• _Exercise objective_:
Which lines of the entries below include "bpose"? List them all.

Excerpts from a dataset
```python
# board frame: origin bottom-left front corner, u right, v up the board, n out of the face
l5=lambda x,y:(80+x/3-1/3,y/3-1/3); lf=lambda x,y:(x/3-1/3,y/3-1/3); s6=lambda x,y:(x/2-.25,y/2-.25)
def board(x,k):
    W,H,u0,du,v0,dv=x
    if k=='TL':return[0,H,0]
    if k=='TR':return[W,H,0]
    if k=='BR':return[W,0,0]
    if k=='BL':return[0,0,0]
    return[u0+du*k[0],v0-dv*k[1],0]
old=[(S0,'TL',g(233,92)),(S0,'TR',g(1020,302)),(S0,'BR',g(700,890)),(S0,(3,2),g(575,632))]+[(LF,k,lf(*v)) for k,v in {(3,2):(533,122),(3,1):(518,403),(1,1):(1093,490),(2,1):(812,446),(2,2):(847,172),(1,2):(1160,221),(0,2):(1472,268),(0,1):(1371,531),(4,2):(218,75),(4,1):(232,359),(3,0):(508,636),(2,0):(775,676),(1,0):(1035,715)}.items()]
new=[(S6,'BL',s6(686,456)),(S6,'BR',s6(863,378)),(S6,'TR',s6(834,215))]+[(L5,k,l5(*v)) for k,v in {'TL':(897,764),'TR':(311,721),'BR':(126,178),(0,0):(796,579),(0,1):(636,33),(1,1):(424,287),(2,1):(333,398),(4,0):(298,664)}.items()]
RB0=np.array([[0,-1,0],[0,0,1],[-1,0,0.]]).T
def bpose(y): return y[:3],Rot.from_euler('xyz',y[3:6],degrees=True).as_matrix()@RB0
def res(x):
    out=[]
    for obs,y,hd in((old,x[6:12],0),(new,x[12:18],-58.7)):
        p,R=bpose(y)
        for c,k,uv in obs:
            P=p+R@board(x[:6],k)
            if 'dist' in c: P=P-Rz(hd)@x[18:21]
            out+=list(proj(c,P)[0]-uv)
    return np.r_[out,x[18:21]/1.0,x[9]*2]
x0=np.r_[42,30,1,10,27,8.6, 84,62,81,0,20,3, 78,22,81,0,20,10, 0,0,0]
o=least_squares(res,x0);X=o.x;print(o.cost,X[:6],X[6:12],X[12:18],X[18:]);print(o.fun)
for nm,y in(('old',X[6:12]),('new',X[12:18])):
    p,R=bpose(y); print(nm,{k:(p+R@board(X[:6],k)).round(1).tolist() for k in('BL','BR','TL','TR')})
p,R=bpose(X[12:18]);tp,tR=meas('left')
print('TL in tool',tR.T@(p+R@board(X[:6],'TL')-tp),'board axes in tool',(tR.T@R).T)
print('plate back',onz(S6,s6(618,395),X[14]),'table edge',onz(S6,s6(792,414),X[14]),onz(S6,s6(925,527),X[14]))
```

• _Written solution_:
def bpose(y): return y[:3],Rot.from_euler('xyz',y[3:6],degrees=True).as_matrix()@RB0
        p,R=bpose(y)
    p,R=bpose(y); print(nm,{k:(p+R@board(X[:6],k)).round(1).tolist() for k in('BL','BR','TL','TR')})
p,R=bpose(X[12:18]);tp,tR=meas('left')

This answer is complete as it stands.